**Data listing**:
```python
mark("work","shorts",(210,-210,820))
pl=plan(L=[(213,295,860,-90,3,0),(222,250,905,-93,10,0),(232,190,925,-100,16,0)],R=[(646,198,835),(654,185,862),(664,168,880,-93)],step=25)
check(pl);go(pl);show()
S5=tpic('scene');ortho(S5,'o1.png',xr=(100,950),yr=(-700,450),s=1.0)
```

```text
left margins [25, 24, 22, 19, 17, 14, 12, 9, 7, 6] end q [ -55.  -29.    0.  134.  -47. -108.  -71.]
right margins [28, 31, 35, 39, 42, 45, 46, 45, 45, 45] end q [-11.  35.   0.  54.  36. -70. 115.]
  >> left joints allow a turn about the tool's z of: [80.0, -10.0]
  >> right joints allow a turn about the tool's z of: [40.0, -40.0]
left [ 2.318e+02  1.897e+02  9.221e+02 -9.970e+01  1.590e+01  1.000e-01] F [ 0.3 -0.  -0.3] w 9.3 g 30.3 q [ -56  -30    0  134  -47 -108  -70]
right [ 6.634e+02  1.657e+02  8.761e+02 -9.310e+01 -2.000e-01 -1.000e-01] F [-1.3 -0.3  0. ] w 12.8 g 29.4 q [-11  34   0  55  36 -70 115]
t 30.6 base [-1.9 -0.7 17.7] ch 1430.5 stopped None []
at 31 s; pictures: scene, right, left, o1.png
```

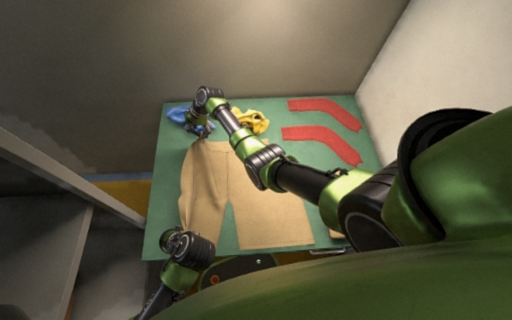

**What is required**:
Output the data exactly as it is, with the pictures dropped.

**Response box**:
```python
mark("work","shorts",(210,-210,820))
pl=plan(L=[(213,295,860,-90,3,0),(222,250,905,-93,10,0),(232,190,925,-100,16,0)],R=[(646,198,835),(654,185,862),(664,168,880,-93)],step=25)
check(pl);go(pl);show()
S5=tpic('scene');ortho(S5,'o1.png',xr=(100,950),yr=(-700,450),s=1.0)
```

```text
left margins [25, 24, 22, 19, 17, 14, 12, 9, 7, 6] end q [ -55.  -29.    0.  134.  -47. -108.  -71.]
right margins [28, 31, 35, 39, 42, 45, 46, 45, 45, 45] end q [-11.  35.   0.  54.  36. -70. 115.]
  >> left joints allow a turn about the tool's z of: [80.0, -10.0]
  >> right joints allow a turn about the tool's z of: [40.0, -40.0]
left [ 2.318e+02  1.897e+02  9.221e+02 -9.970e+01  1.590e+01  1.000e-01] F [ 0.3 -0.  -0.3] w 9.3 g 30.3 q [ -56  -30    0  134  -47 -108  -70]
right [ 6.634e+02  1.657e+02  8.761e+02 -9.310e+01 -2.000e-01 -1.000e-01] F [-1.3 -0.3  0. ] w 12.8 g 29.4 q [-11  34   0  55  36 -70 115]
t 30.6 base [-1.9 -0.7 17.7] ch 1430.5 stopped None []
at 31 s; pictures: scene, right, left, o1.png
```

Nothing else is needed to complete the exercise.